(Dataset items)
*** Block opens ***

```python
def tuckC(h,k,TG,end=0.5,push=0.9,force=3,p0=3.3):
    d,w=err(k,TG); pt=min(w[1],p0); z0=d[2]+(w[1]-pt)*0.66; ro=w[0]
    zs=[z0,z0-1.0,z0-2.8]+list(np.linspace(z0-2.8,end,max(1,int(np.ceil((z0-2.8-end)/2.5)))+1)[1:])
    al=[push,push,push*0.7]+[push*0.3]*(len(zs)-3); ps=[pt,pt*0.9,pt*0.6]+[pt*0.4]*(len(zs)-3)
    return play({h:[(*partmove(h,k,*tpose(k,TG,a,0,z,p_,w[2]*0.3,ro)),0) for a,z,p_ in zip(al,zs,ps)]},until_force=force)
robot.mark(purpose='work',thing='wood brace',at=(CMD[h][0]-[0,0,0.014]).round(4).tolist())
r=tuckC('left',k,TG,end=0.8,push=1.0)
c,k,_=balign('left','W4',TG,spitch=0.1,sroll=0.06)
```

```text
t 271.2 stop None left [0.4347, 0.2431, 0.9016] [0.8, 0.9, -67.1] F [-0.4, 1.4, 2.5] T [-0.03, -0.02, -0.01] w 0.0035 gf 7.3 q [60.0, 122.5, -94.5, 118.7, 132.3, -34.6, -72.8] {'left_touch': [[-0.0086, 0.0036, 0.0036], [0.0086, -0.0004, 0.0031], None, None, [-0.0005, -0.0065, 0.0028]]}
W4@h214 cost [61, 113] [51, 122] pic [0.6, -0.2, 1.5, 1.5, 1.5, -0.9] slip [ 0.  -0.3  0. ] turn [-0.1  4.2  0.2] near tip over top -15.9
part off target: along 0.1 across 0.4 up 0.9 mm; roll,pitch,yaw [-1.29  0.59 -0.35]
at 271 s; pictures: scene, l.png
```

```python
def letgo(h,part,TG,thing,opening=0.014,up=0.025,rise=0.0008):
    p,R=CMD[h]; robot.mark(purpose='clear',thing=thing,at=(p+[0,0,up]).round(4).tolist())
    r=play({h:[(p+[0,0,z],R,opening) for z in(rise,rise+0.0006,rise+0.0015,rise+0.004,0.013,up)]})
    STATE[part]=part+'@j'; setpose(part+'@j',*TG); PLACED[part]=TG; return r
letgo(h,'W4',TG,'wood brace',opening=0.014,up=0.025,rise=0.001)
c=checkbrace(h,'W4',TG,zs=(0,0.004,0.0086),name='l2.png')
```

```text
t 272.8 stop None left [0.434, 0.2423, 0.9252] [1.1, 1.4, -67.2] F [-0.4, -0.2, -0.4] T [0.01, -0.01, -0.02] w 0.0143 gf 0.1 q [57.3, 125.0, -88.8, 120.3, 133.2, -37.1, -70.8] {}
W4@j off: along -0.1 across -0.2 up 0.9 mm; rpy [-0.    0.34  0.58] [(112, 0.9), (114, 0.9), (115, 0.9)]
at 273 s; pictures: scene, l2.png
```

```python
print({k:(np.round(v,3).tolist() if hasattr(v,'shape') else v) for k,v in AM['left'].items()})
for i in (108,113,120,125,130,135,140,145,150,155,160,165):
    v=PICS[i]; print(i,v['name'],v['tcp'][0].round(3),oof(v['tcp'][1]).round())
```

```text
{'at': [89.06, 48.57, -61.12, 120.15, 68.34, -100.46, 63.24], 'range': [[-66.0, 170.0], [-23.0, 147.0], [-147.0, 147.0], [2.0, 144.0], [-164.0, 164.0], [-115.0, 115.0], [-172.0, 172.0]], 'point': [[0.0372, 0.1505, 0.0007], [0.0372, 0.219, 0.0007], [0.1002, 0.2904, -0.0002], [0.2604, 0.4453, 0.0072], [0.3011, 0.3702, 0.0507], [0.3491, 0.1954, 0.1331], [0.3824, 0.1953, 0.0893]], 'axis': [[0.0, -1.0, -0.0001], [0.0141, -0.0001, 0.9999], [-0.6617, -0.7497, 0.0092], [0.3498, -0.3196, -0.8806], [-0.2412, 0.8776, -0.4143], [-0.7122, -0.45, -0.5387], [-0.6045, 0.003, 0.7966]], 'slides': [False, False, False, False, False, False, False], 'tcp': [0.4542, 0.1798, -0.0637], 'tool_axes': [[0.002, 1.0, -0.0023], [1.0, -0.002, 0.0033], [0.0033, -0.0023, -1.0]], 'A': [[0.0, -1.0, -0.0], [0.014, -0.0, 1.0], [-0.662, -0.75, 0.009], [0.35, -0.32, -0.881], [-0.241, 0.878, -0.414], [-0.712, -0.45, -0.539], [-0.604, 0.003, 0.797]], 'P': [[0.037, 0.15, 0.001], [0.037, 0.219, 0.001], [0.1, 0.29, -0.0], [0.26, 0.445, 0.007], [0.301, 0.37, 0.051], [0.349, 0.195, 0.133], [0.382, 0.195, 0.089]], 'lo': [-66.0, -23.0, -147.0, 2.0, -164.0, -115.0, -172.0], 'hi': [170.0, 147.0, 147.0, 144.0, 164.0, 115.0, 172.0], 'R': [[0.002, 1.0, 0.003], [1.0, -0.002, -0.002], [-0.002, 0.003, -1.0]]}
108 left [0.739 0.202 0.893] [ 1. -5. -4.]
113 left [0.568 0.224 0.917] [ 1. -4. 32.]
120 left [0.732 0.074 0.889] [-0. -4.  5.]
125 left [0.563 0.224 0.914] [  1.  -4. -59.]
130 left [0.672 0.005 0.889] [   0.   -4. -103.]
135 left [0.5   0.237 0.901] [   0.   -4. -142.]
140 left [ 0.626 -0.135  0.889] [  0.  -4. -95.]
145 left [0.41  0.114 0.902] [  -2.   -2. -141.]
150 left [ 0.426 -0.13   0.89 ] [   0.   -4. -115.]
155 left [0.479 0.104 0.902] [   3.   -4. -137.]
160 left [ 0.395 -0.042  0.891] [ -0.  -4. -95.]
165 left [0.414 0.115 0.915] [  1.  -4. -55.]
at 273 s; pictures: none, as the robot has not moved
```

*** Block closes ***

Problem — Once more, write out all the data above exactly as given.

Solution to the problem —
```python
def tuckC(h,k,TG,end=0.5,push=0.9,force=3,p0=3.3):
    d,w=err(k,TG); pt=min(w[1],p0); z0=d[2]+(w[1]-pt)*0.66; ro=w[0]
    zs=[z0,z0-1.0,z0-2.8]+list(np.linspace(z0-2.8,end,max(1,int(np.ceil((z0-2.8-end)/2.5)))+1)[1:])
    al=[push,push,push*0.7]+[push*0.3]*(len(zs)-3); ps=[pt,pt*0.9,pt*0.6]+[pt*0.4]*(len(zs)-3)
    return play({h:[(*partmove(h,k,*tpose(k,TG,a,0,z,p_,w[2]*0.3,ro)),0) for a,z,p_ in zip(al,zs,ps)]},until_force=force)
robot.mark(purpose='work',thing='wood brace',at=(CMD[h][0]-[0,0,0.014]).round(4).tolist())
r=tuckC('left',k,TG,end=0.8,push=1.0)
c,k,_=balign('left','W4',TG,spitch=0.1,sroll=0.06)
```

```text
t 271.2 stop None left [0.4347, 0.2431, 0.9016] [0.8, 0.9, -67.1] F [-0.4, 1.4, 2.5] T [-0.03, -0.02, -0.01] w 0.0035 gf 7.3 q [60.0, 122.5, -94.5, 118.7, 132.3, -34.6, -72.8] {'left_touch': [[-0.0086, 0.0036, 0.0036], [0.0086, -0.0004, 0.0031], None, None, [-0.0005, -0.0065, 0.0028]]}
W4@h214 cost [61, 113] [51, 122] pic [0.6, -0.2, 1.5, 1.5, 1.5, -0.9] slip [ 0.  -0.3  0. ] turn [-0.1  4.2  0.2] near tip over top -15.9
part off target: along 0.1 across 0.4 up 0.9 mm; roll,pitch,yaw [-1.29  0.59 -0.35]
at 271 s; pictures: scene, l.png
```

```python
def letgo(h,part,TG,thing,opening=0.014,up=0.025,rise=0.0008):
    p,R=CMD[h]; robot.mark(purpose='clear',thing=thing,at=(p+[0,0,up]).round(4).tolist())
    r=play({h:[(p+[0,0,z],R,opening) for z in(rise,rise+0.0006,rise+0.0015,rise+0.004,0.013,up)]})
    STATE[part]=part+'@j'; setpose(part+'@j',*TG); PLACED[part]=TG; return r
letgo(h,'W4',TG,'wood brace',opening=0.014,up=0.025,rise=0.001)
c=checkbrace(h,'W4',TG,zs=(0,0.004,0.0086),name='l2.png')
```

```text
t 272.8 stop None left [0.434, 0.2423, 0.9252] [1.1, 1.4, -67.2] F [-0.4, -0.2, -0.4] T [0.01, -0.01, -0.02] w 0.0143 gf 0.1 q [57.3, 125.0, -88.8, 120.3, 133.2, -37.1, -70.8] {}
W4@j off: along -0.1 across -0.2 up 0.9 mm; rpy [-0.    0.34  0.58] [(112, 0.9), (114, 0.9), (115, 0.9)]
at 273 s; pictures: scene, l2.png
```

```python
print({k:(np.round(v,3).tolist() if hasattr(v,'shape') else v) for k,v in AM['left'].items()})
for i in (108,113,120,125,130,135,140,145,150,155,160,165):
    v=PICS[i]; print(i,v['name'],v['tcp'][0].round(3),oof(v['tcp'][1]).round())
```

```text
{'at': [89.06, 48.57, -61.12, 120.15, 68.34, -100.46, 63.24], 'range': [[-66.0, 170.0], [-23.0, 147.0], [-147.0, 147.0], [2.0, 144.0], [-164.0, 164.0], [-115.0, 115.0], [-172.0, 172.0]], 'point': [[0.0372, 0.1505, 0.0007], [0.0372, 0.219, 0.0007], [0.1002, 0.2904, -0.0002], [0.2604, 0.4453, 0.0072], [0.3011, 0.3702, 0.0507], [0.3491, 0.1954, 0.1331], [0.3824, 0.1953, 0.0893]], 'axis': [[0.0, -1.0, -0.0001], [0.0141, -0.0001, 0.9999], [-0.6617, -0.7497, 0.0092], [0.3498, -0.3196, -0.8806], [-0.2412, 0.8776, -0.4143], [-0.7122, -0.45, -0.5387], [-0.6045, 0.003, 0.7966]], 'slides': [False, False, False, False, False, False, False], 'tcp': [0.4542, 0.1798, -0.0637], 'tool_axes': [[0.002, 1.0, -0.0023], [1.0, -0.002, 0.0033], [0.0033, -0.0023, -1.0]], 'A': [[0.0, -1.0, -0.0], [0.014, -0.0, 1.0], [-0.662, -0.75, 0.009], [0.35, -0.32, -0.881], [-0.241, 0.878, -0.414], [-0.712, -0.45, -0.539], [-0.604, 0.003, 0.797]], 'P': [[0.037, 0.15, 0.001], [0.037, 0.219, 0.001], [0.1, 0.29, -0.0], [0.26, 0.445, 0.007], [0.301, 0.37, 0.051], [0.349, 0.195, 0.133], [0.382, 0.195, 0.089]], 'lo': [-66.0, -23.0, -147.0, 2.0, -164.0, -115.0, -172.0], 'hi': [170.0, 147.0, 147.0, 144.0, 164.0, 115.0, 172.0], 'R': [[0.002, 1.0, 0.003], [1.0, -0.002, -0.002], [-0.002, 0.003, -1.0]]}
108 left [0.739 0.202 0.893] [ 1. -5. -4.]
113 left [0.568 0.224 0.917] [ 1. -4. 32.]
120 left [0.732 0.074 0.889] [-0. -4.  5.]
125 left [0.563 0.224 0.914] [  1.  -4. -59.]
130 left [0.672 0.005 0.889] [   0.   -4. -103.]
135 left [0.5   0.237 0.901] [   0.   -4. -142.]
140 left [ 0.626 -0.135  0.889] [  0.  -4. -95.]
145 left [0.41  0.114 0.902] [  -2.   -2. -141.]
150 left [ 0.426 -0.13   0.89 ] [   0.   -4. -115.]
155 left [0.479 0.104 0.902] [   3.   -4. -137.]
160 left [ 0.395 -0.042  0.891] [ -0.  -4. -95.]
165 left [0.414 0.115 0.915] [  1.  -4. -55.]
at 273 s; pictures: none, as the robot has not moved
```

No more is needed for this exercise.